Not every pharmacy can fill prescriptions in blister packs, but it is worth asking. An online pharmacy service based in New Hampshire called PillPack can fill prescriptions in personalized, individualized plastic packs (they ship to all 50 states except Hawaii).
To combat acetaminophen overdoses, drugmakers recently added a small plastic safety device to the opening of liquid medicine bottles. It’s called a flow restrictor, and it limits the amount of fluid that a person can pour out, even when the cap is off and the bottle is turned upside down, shaken, or squeezed.
That prevents a child from getting a large volume of liquid medicine quickly from a bottle, which limits the risk of an overdose.
In 2013, Consumer Reports tested flow restrictors on more than 30 infant and children’s liquid acetaminophen bottles. Our tests confirmed that this feature added an extra layer of protection against acetaminophen poisoning, making it more difficult for children to pour out and drink liquid medicine.

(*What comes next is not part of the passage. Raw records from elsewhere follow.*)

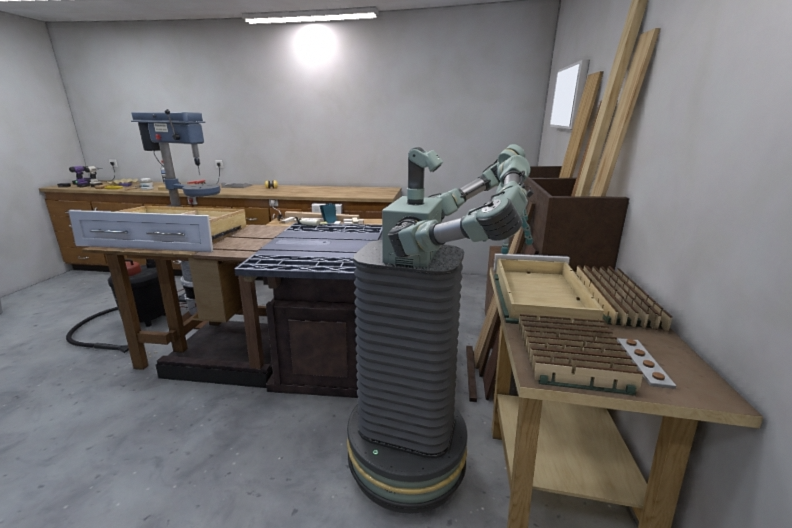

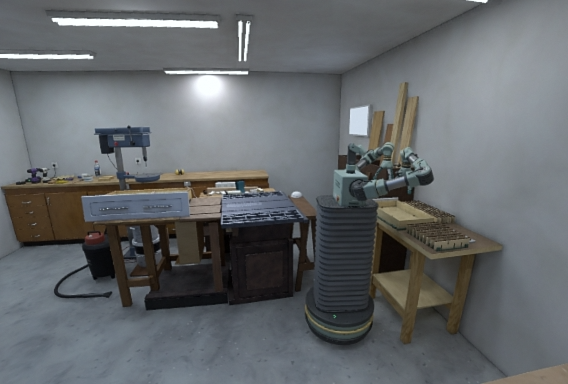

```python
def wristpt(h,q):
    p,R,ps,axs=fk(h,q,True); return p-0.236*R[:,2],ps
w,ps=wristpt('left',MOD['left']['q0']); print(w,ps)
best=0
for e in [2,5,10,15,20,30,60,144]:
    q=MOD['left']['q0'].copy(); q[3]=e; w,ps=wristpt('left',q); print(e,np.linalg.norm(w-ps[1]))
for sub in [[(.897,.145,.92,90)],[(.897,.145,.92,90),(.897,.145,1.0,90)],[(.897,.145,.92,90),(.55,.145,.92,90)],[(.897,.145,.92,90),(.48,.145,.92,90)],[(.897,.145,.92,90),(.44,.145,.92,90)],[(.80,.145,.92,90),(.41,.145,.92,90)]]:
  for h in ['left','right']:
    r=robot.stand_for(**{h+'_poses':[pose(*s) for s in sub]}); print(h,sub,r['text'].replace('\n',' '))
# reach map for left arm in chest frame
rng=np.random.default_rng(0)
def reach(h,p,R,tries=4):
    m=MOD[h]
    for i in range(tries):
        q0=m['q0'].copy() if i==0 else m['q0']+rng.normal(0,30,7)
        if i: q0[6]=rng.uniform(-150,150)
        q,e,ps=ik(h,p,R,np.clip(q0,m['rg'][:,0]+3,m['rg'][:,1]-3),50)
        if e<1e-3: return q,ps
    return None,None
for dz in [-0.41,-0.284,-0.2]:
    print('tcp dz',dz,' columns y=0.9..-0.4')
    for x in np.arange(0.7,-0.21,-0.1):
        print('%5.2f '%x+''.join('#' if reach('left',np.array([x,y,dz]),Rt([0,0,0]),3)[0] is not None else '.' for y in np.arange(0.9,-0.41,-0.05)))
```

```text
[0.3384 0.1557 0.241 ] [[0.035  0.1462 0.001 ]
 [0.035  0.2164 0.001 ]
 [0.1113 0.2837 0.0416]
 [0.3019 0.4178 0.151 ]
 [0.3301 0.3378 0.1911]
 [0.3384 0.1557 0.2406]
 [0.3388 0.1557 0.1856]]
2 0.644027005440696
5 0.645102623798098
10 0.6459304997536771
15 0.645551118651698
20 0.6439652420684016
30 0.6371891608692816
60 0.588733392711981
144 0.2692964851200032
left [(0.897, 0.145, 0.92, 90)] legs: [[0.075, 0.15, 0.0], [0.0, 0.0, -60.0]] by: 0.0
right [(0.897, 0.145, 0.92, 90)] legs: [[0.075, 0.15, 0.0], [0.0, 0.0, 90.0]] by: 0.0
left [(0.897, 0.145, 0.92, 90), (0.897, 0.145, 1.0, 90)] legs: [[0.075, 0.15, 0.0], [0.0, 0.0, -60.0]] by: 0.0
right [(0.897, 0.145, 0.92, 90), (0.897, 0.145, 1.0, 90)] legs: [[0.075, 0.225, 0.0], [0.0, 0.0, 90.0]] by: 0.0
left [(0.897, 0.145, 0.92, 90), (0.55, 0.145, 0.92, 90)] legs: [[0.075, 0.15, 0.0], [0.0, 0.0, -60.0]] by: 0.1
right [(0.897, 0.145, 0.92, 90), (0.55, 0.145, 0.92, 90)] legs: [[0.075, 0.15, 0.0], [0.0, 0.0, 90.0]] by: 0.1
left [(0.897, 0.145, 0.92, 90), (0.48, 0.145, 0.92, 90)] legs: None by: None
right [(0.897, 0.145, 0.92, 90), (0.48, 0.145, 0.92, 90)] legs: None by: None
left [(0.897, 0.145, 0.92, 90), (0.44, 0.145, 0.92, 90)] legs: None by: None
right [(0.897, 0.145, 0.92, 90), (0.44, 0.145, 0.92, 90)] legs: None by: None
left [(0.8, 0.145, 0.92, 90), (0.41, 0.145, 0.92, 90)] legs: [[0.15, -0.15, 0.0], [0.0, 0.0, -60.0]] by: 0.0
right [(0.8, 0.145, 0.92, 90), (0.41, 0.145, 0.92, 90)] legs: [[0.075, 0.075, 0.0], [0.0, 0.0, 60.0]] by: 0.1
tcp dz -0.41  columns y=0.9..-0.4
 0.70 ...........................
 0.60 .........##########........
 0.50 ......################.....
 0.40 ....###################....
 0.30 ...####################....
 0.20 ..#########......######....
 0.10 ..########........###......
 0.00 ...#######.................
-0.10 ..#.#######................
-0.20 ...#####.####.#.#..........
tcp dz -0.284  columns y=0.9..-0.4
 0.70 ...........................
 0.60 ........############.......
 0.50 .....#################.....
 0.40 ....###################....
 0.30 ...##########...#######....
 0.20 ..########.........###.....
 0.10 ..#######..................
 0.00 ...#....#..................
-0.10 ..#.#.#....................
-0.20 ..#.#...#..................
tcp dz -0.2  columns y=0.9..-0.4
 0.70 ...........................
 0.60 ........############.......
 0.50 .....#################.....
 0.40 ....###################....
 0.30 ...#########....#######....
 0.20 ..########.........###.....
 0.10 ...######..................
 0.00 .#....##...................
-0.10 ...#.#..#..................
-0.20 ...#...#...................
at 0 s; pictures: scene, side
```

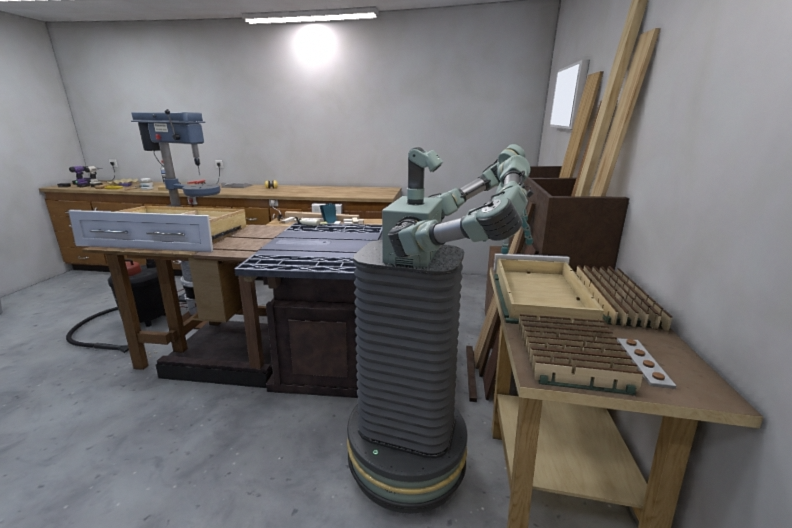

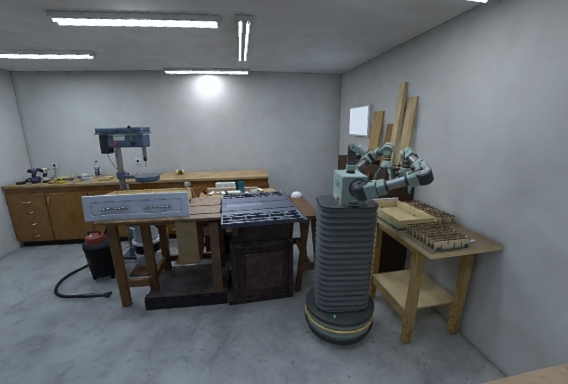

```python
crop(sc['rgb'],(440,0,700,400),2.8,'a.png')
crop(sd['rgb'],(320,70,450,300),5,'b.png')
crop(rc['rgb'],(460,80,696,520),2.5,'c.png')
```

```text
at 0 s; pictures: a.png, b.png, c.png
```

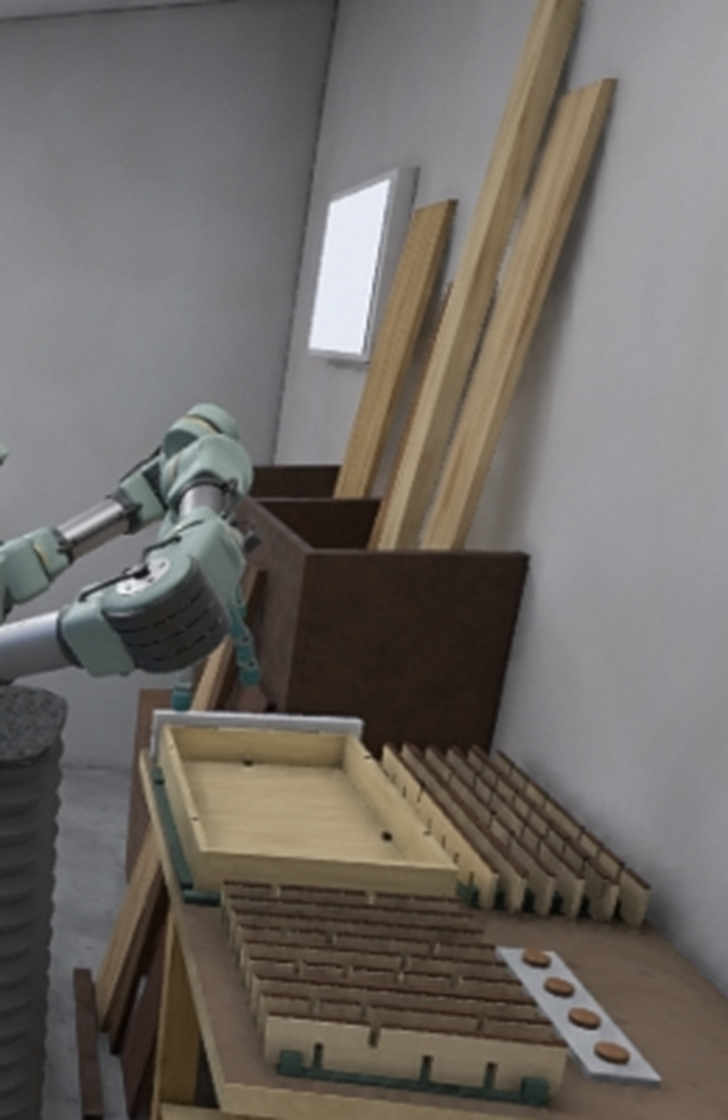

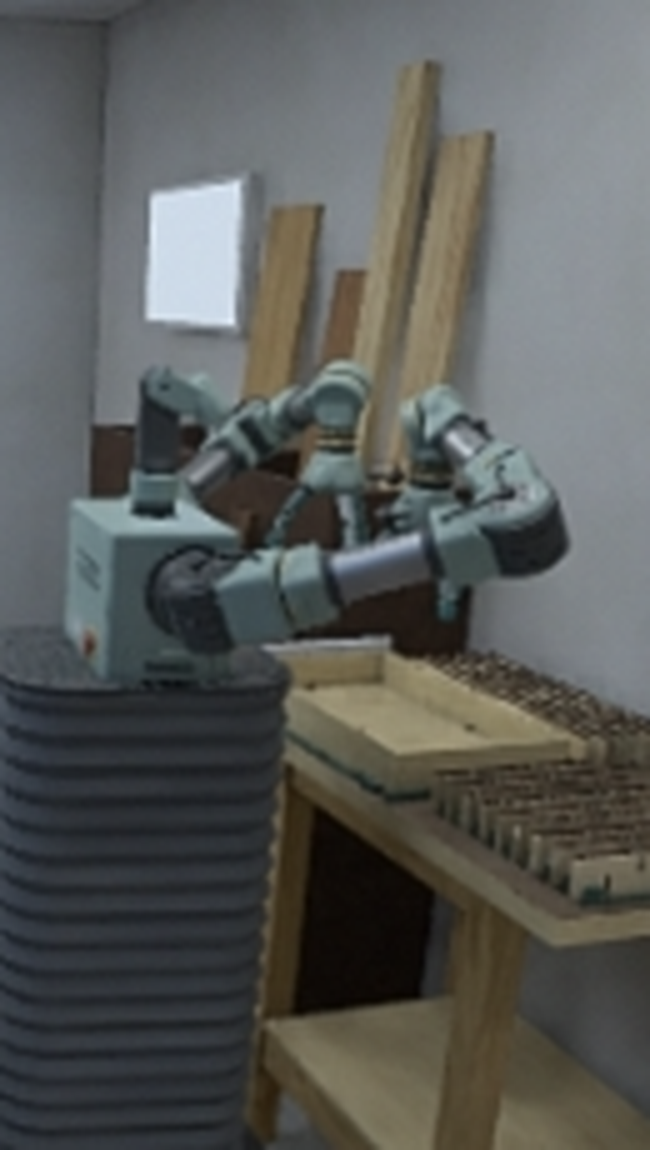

The CDC’s own studies also show something similar: Without a flow restrictor and with an improperly locked safety cap, 82 percent of kids could empty a bottle in under 2 minutes; with a flow restrictor in place and without any safety cap, a mere 6 percent of kids could could completely empty the bottle by the end of the 10-minute test.
Ideally, adding a flow restrictor to any liquid medication bottle will lessen the risk of accidental ingestion.
Editor's Note: This article and related materials are made possible by a grant from the state Attorney General Consumer and Prescriber Education Grant Program, which is funded by the multistate settlement of consumer-fraud claims regarding the marketing of the prescription drug Neurontin (gabapentin).